I think it was our first day there when we were surprised to see a woman arrive at SA beach, spread out a blanket then gear totally down and change into her suit, for all to see! lol. We also saw someone get told by a guy on an ATV to put her top back on. So they definitely try to keep the nudism confined to Zipolite, lol.

Edmonton, Canada
Level Contributor
924 posts
4 reviews
7 helpful votes
4. Re: Trip Report Jan/Feb 2024-- San Augustinillo and Huatulco

Yes, around the point to the right. It was common to see topless sunbathers almost every day at SA, right by the big SA sign.

Chicago, Illinois
Level Contributor
1,374 posts
46 reviews
39 helpful votes
5. Re: Trip Report Jan/Feb 2024-- San Augustinillo and Huatulco

I'm also curious about your comment about San Agustinillo beaches.
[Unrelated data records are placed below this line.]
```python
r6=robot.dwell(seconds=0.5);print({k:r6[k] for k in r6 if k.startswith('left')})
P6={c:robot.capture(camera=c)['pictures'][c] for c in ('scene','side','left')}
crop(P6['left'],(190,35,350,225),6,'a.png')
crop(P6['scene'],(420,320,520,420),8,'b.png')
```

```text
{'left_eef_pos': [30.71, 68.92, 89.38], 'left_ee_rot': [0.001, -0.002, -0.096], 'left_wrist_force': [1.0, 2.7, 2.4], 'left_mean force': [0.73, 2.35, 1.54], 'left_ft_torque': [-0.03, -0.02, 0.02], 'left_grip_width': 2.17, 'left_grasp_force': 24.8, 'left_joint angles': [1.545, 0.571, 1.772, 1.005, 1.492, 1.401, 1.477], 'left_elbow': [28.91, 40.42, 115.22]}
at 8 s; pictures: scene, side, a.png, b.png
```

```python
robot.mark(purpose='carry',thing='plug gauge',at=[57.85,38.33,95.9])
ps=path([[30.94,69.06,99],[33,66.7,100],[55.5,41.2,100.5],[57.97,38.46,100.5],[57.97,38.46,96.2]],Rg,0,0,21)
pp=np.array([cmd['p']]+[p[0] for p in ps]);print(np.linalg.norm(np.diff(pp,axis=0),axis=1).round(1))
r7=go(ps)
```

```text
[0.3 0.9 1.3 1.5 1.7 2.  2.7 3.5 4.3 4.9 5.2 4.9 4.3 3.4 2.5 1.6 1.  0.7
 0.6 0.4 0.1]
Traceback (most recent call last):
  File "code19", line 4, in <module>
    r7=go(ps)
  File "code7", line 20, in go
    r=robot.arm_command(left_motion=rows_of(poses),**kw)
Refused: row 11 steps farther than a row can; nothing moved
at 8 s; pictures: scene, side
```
We stay at Casa Bagus every year and swim all the time, just to the right of the hotel.

We like El Navagante too. At Casa Bagus, La Perla Negra is great for breakfast and lunch. We usually walk to Mazunte for dinner where there are plenty of good restaurants.

Saskatoon, Canada
Destination Expert
for Riviera Maya
Level Contributor
17,269 posts
70 reviews
148 helpful votes
6. Re: Trip Report Jan/Feb 2024-- San Augustinillo and Huatulco

I believe it was maybe unusually rough while we were there. It was VERY windy for a couple of days while we were in SA and then again one day while we were in Huatulco- I think they closed the port/marina that day. We went to a restaurant to have lunch at Santa Cruz and we actually had to leave before ordering, it was so windy that even sitting inside we were getting pelted by bits and pieces from the palapa roofing, lol (it was the restaurant to the far left facing the ocean, I forget the name?). It also rained hard one night in SA about midnight and then one day in Huatulco too- quite unusual.
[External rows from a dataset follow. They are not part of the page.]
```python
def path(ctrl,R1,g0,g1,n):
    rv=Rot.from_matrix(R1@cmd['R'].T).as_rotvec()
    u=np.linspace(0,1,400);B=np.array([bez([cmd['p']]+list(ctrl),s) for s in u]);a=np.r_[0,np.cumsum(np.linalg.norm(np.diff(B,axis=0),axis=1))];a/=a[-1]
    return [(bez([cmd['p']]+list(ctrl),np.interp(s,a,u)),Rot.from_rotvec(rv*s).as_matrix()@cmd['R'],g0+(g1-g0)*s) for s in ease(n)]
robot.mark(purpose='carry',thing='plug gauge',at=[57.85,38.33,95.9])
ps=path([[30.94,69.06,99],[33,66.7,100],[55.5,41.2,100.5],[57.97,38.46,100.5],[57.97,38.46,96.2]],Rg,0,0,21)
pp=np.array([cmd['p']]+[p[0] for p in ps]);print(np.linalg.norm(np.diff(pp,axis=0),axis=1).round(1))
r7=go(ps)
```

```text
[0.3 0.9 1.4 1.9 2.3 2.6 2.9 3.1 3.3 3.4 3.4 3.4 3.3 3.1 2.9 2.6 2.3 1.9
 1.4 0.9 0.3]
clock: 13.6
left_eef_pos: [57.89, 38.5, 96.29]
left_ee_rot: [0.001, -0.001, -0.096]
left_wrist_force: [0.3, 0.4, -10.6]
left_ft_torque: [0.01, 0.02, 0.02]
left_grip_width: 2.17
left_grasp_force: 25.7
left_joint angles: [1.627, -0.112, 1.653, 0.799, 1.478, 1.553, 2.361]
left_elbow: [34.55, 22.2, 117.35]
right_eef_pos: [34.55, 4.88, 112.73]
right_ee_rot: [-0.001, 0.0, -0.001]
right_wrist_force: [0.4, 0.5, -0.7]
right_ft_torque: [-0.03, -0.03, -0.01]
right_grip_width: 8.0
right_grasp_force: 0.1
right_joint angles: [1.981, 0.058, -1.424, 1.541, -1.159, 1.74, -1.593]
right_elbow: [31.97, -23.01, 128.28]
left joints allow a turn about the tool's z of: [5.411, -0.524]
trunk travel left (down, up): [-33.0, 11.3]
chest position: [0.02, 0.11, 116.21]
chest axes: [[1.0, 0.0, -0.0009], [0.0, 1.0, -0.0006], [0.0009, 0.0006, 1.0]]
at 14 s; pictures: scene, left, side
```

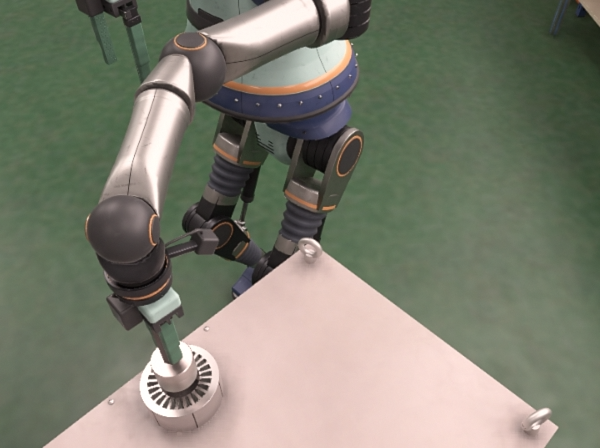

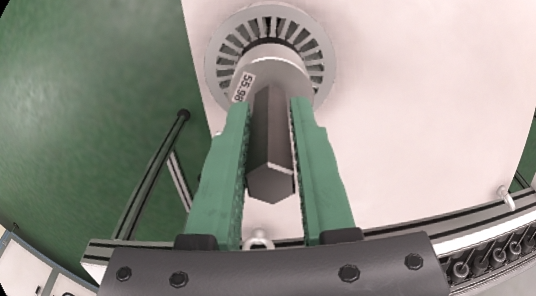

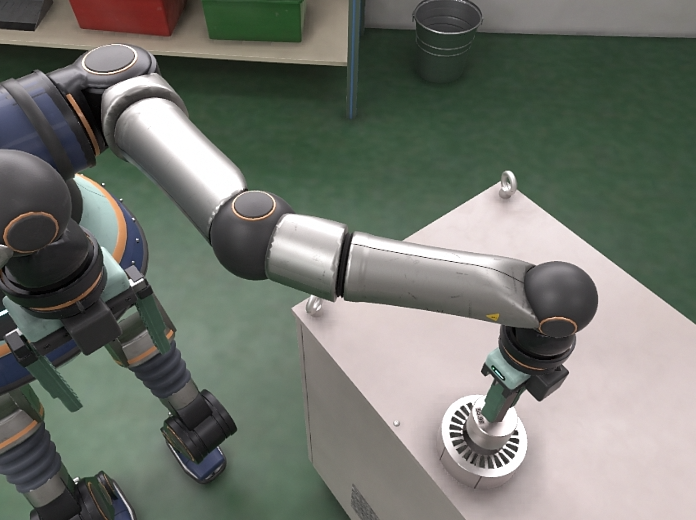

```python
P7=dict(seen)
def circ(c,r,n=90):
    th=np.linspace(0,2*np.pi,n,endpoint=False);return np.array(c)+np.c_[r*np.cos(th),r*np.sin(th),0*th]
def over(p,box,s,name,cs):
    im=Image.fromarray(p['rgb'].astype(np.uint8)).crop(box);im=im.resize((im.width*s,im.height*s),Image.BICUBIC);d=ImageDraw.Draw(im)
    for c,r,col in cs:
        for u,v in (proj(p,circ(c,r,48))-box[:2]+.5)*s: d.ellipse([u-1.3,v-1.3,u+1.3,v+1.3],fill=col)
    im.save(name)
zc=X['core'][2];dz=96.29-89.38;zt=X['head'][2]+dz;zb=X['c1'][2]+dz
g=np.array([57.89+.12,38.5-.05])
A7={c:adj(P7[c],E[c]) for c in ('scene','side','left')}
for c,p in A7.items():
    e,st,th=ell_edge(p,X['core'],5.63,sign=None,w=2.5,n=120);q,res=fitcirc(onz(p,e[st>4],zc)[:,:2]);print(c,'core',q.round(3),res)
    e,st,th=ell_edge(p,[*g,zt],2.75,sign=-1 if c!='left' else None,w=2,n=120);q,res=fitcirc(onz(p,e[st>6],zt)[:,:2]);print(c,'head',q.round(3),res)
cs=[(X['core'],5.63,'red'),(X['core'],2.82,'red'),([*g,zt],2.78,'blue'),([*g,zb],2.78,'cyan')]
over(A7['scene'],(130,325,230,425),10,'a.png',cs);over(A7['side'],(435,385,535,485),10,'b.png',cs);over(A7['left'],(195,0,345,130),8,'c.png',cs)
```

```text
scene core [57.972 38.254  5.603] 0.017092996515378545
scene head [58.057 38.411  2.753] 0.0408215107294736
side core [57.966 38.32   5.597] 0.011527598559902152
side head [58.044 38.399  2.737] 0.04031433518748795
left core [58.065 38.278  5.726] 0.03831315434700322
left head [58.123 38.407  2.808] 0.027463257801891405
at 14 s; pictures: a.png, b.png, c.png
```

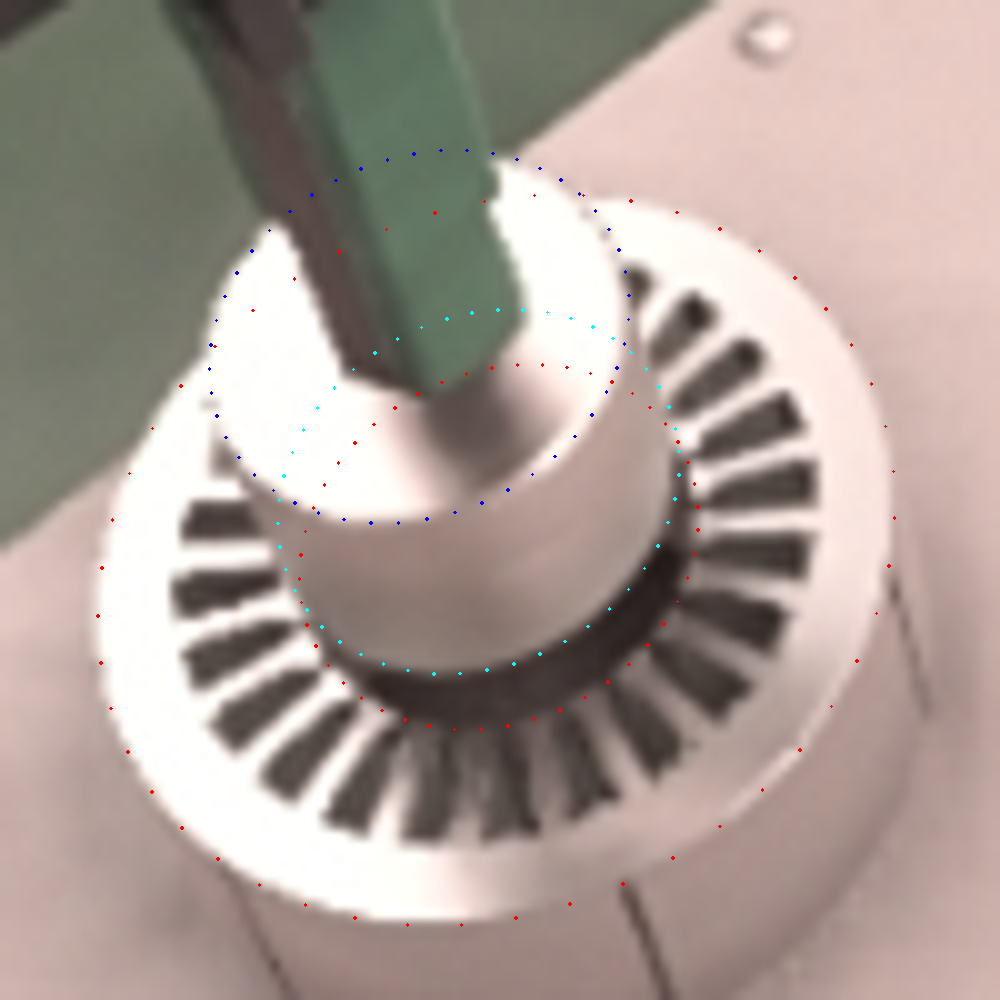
and we did only go to the SA beach two days...so maybe it was unusually rough those days?

So maybe it is normally calmer than it was during our week there. We managed to swim fine at the far right of the beach in Mazunte.

We also had dinner about three other times in Mazunte but I can't remember the names! Sorry lol.
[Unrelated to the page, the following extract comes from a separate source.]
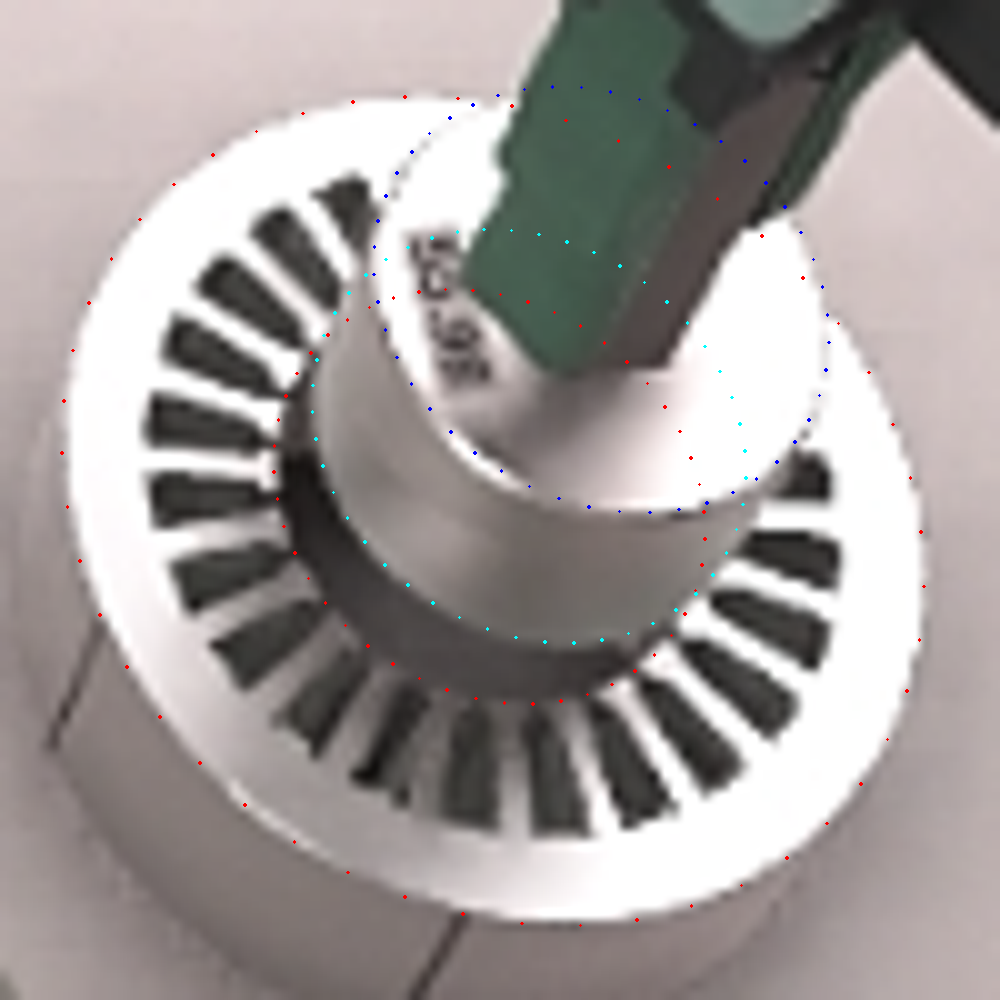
Edited: 23 February 2024, 06:03
Saskatoon, Canada
Destination Expert
for Riviera Maya
Level Contributor
17,269 posts
70 reviews
148 helpful votes
7. Re: Trip Report Jan/Feb 2024-- San Augustinillo and Huatulco

I forgot to mention that hubby's phone was lost when it (best we can figure) must have fallen out of his shorts pocket when in a taxi to Puerto Angel from SA one day. So dumb, but accidents happen. We didn't get the number of the taxi either and it left before we realized it was gone. We did send messages on Facebook to the local taxi page to see if one had been found, they said they would check but no dice. Called the carrier to have it locked/cancelled. Unfortunate but happens! No fallout from it thankfully.

Edmonton, Canada
Level Contributor
924 posts
4 reviews
7 helpful votes
8. Re: Trip Report Jan/Feb 2024-- San Augustinillo and Huatulco

Rissask, welcome to the club! I left mine in the door pocket of a cab between Zipo & SA one night. Got distracted and totally forgot it. Was at first hopeful after having heard all the feel-good stories of people getting them back in Huatulco, not so easy in the rural areas, especially if you neglect to note which cab company it was. I was able to track it on my laptop until the battery died, then it was adios Samsung amigo.

Saskatoon, Canada
Destination Expert
for Riviera Maya
Level Contributor
17,269 posts
70 reviews
148 helpful votes
9. Re: Trip Report Jan/Feb 2024-- San Augustinillo and Huatulco

Yes, not a club anyone wants to be a member of! He had an iPad with him but (duh) he had not linked the phone with Find my iPhone to it....plus it was on airplane mode, and he always has the ringer off. We tried calling it but no answer. Oh well, live and learn.

Edmonton, Canada
Level Contributor
924 posts
4 reviews
7 helpful votes
10. Re: Trip Report Jan/Feb 2024-- San Augustinillo and Huatulco

Getting back to the beaches at SA and swimming, maybe you did happen to be there during bad conditions. I'm not a strong swimmer and I was able to snorkle there. The manager at Punta Placer did tell us stories of having to rescue people a few times where he told them not to swim.